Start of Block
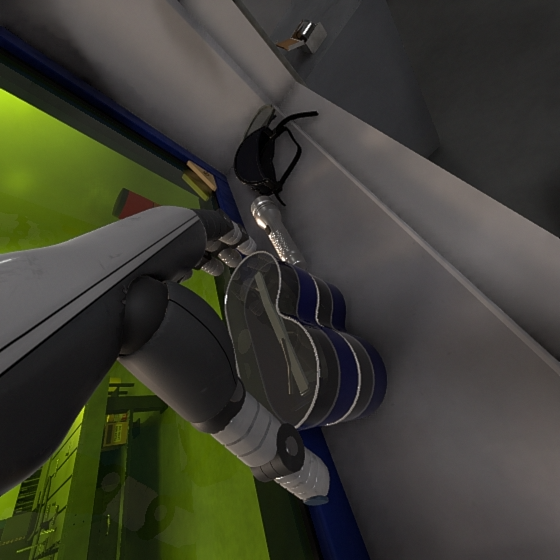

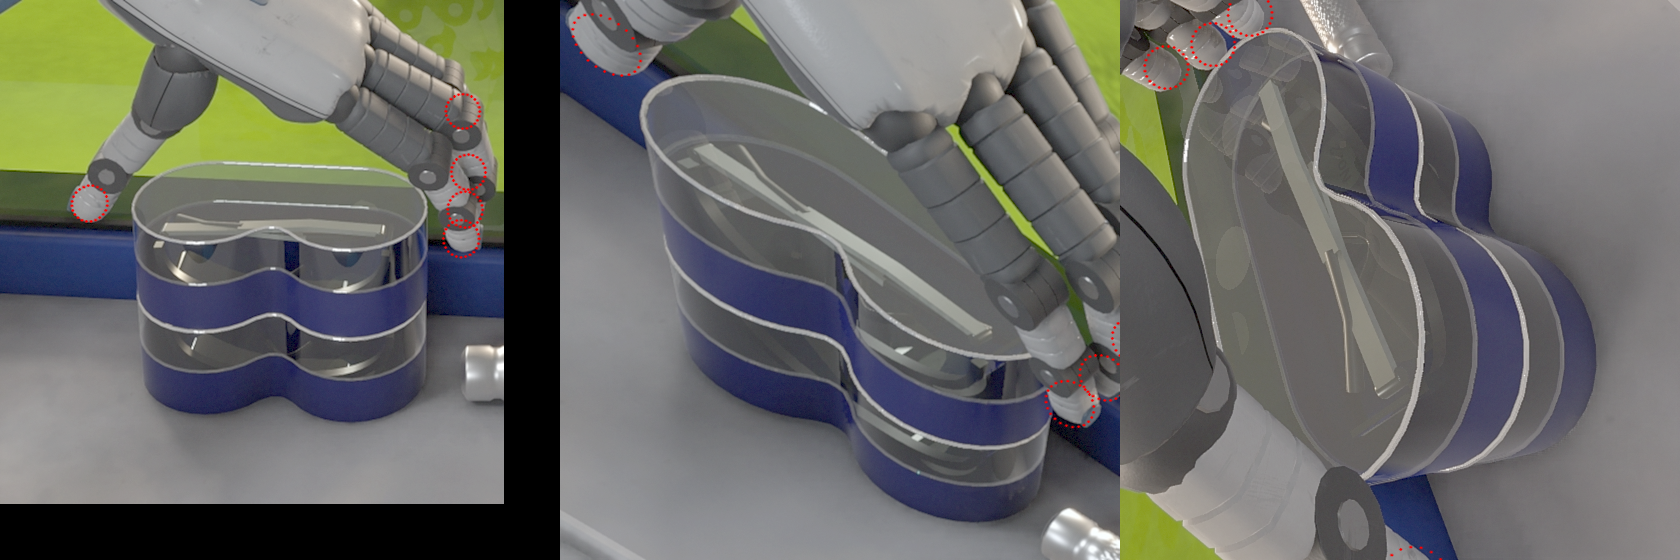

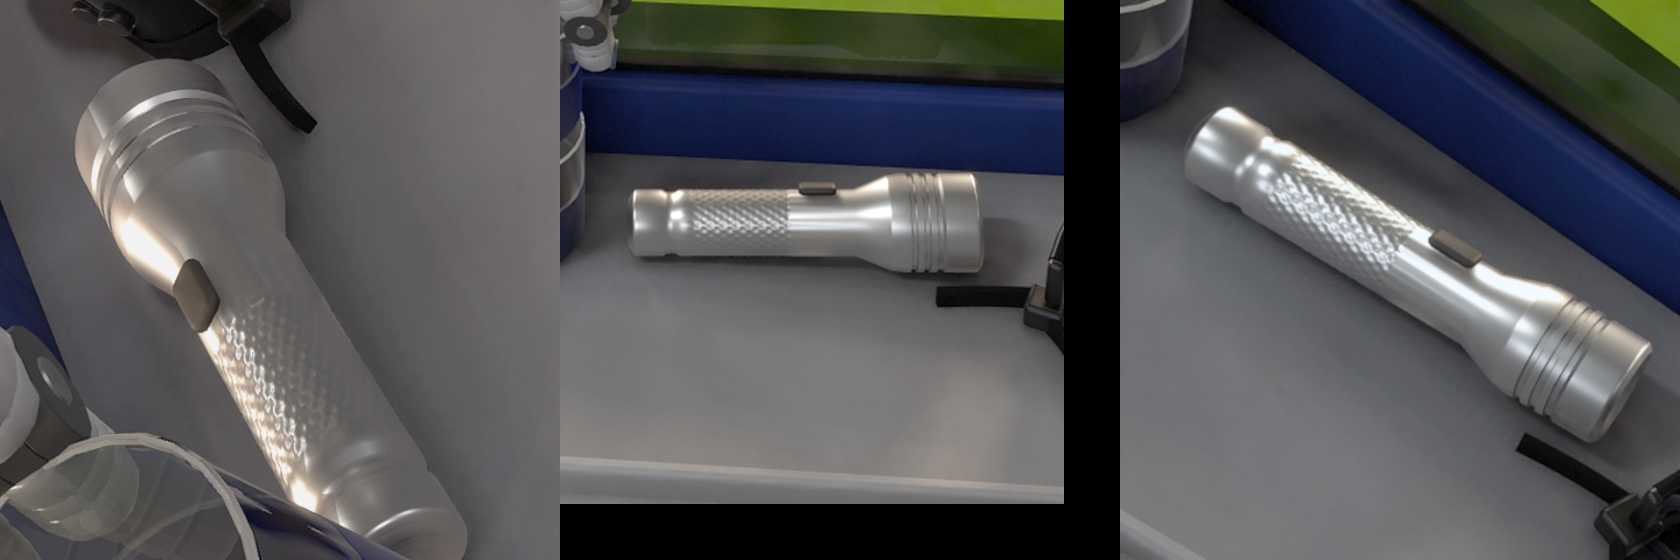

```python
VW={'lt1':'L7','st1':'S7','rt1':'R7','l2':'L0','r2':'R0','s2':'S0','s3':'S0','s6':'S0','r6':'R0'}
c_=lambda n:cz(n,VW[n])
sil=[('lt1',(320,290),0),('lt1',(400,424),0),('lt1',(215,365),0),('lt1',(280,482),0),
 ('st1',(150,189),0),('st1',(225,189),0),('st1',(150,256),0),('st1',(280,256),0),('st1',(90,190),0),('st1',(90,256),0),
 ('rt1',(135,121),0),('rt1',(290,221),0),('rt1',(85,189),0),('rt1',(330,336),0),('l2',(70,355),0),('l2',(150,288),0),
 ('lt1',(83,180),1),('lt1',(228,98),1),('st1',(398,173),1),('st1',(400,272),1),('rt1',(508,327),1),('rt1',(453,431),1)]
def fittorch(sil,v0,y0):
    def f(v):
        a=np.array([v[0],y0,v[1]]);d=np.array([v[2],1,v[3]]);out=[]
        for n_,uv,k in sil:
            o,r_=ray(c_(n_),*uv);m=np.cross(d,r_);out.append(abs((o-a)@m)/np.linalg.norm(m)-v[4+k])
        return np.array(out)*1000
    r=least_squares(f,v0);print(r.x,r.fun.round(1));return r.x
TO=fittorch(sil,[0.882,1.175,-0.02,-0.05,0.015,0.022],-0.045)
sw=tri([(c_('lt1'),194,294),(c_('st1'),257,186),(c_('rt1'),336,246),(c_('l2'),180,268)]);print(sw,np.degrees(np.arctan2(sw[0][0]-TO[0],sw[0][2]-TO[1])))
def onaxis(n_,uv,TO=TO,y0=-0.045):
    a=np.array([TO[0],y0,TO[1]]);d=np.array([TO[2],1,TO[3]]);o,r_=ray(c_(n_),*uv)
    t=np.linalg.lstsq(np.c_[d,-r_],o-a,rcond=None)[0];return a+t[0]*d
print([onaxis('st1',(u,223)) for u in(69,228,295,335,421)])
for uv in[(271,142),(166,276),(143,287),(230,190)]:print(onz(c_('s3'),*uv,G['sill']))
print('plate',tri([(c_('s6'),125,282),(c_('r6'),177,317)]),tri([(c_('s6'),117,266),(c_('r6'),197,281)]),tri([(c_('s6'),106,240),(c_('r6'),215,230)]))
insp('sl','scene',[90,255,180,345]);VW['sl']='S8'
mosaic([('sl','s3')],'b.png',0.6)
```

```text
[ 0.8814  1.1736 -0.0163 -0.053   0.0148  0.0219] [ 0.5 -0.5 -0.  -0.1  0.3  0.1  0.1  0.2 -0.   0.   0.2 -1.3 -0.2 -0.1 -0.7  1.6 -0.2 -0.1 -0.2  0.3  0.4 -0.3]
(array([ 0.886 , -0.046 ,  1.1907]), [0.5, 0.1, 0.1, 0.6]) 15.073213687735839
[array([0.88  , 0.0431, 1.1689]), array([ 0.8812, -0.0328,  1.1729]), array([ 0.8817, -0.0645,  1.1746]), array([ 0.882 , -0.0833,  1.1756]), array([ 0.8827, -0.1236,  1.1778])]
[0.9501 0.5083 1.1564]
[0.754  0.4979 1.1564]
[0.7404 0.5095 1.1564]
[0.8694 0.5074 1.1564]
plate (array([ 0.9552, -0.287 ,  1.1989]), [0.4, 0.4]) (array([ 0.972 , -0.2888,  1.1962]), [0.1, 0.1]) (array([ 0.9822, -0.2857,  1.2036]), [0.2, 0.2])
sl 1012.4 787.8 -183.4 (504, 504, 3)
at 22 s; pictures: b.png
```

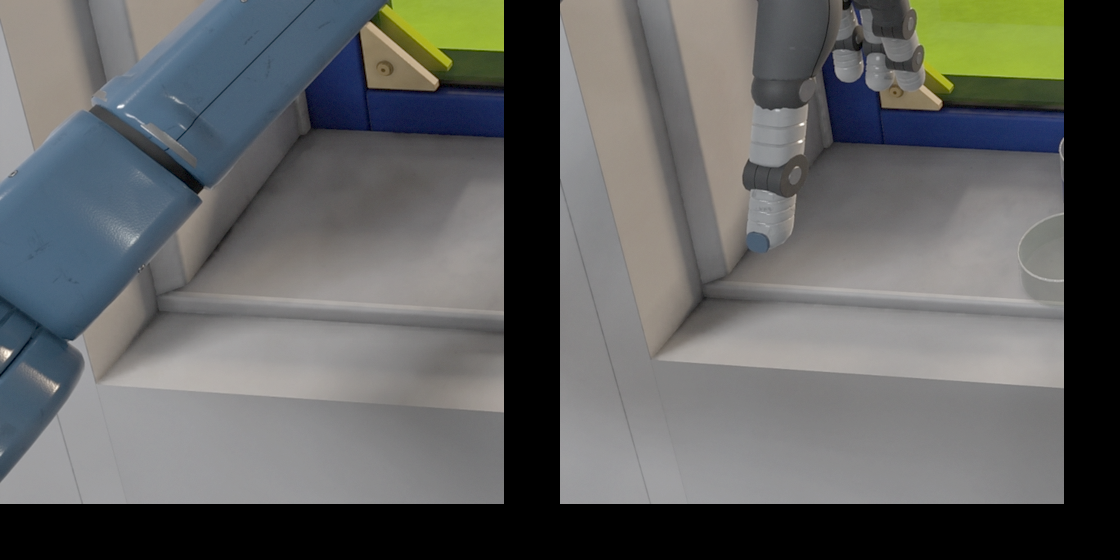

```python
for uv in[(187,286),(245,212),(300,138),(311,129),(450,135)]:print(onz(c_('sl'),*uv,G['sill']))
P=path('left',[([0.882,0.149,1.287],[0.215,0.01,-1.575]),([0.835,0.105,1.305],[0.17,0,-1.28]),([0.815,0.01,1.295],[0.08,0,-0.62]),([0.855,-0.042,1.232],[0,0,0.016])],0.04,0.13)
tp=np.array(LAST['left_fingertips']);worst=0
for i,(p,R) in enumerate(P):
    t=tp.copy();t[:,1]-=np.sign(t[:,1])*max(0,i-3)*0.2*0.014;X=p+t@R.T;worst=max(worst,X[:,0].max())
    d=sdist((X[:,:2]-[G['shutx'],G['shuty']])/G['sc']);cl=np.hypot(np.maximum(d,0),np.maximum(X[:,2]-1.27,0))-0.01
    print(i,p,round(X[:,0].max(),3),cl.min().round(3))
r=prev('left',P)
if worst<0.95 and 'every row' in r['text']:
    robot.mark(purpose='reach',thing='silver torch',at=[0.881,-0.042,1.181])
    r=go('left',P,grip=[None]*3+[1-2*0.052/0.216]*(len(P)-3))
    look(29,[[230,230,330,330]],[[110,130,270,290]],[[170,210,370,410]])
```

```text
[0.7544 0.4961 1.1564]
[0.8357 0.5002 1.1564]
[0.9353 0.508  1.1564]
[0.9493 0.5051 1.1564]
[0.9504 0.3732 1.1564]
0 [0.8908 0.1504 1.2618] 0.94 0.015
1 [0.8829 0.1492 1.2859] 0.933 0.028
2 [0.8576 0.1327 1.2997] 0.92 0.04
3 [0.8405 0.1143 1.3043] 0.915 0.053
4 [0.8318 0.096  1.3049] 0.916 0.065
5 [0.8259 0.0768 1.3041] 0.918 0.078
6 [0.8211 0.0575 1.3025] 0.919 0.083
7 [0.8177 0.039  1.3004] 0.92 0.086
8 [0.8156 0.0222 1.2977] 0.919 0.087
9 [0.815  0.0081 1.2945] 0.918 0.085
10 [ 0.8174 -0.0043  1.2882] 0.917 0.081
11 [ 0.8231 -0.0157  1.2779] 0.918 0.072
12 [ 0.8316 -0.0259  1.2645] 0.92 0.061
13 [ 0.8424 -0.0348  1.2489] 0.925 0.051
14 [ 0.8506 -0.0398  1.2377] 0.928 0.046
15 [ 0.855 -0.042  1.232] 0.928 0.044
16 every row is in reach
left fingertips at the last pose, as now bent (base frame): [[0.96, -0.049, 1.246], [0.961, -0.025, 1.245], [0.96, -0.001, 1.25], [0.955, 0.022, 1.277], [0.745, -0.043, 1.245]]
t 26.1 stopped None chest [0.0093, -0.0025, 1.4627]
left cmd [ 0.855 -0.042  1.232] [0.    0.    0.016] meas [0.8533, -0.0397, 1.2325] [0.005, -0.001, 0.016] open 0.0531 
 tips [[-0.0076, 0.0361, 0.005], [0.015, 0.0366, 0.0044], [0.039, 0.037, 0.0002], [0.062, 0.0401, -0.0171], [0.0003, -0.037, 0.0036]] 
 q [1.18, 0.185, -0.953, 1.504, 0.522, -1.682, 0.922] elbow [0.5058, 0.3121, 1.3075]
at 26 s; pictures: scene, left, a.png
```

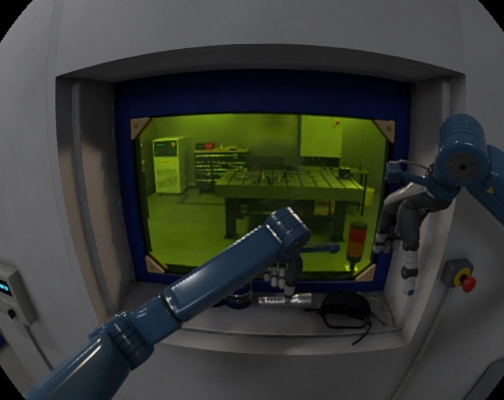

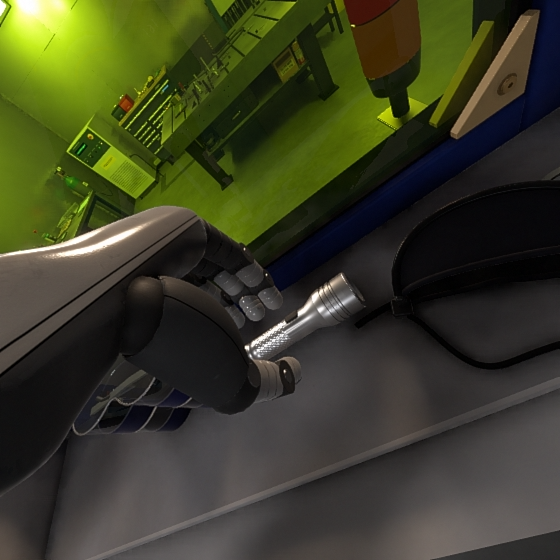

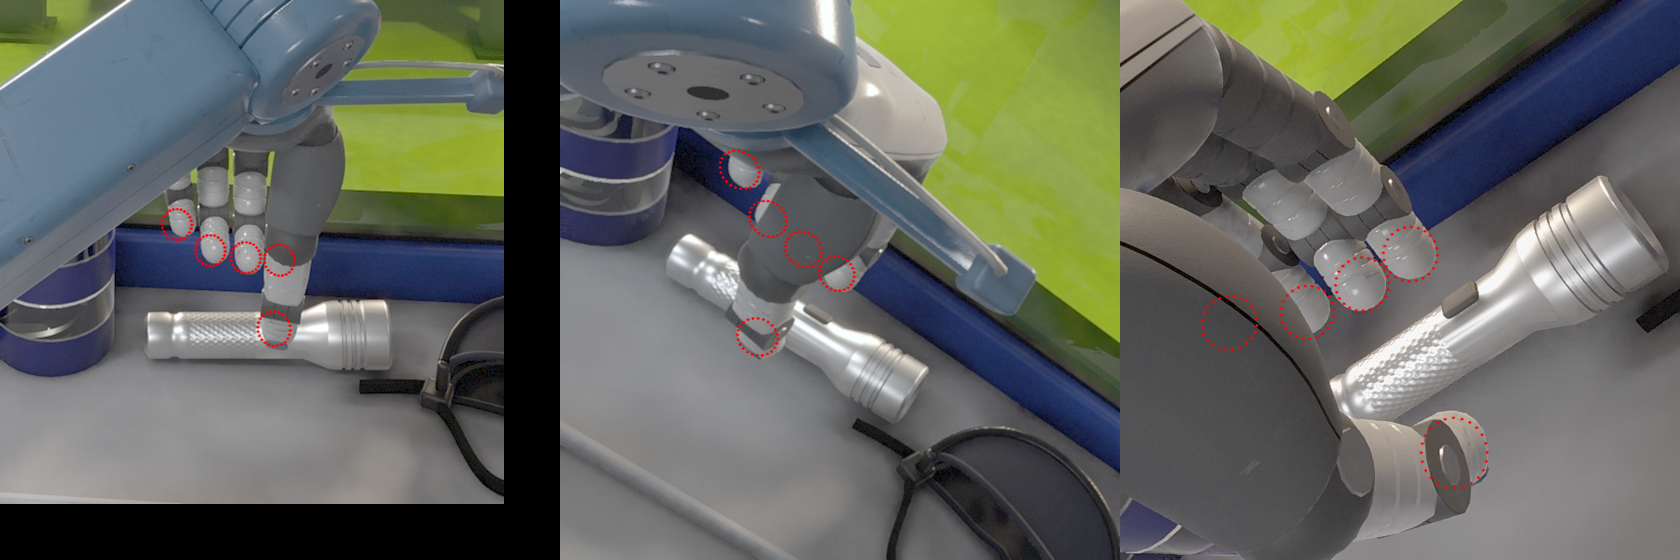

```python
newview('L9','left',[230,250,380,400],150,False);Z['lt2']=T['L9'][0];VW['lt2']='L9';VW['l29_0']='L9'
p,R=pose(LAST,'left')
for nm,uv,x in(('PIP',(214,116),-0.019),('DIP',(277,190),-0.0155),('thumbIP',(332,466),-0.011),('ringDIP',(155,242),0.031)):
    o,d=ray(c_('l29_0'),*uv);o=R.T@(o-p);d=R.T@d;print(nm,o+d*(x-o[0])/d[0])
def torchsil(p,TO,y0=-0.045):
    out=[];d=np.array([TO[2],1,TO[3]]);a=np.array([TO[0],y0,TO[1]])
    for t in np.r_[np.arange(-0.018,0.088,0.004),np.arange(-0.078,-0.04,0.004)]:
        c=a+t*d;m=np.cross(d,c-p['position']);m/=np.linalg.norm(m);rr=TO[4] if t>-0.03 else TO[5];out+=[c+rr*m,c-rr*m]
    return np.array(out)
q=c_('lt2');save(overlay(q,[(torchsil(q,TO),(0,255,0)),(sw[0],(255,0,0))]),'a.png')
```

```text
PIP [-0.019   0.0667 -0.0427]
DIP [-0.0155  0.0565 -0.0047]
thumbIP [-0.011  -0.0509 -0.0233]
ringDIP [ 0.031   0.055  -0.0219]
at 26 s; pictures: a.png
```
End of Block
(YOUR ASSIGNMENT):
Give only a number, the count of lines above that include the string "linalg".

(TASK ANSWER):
3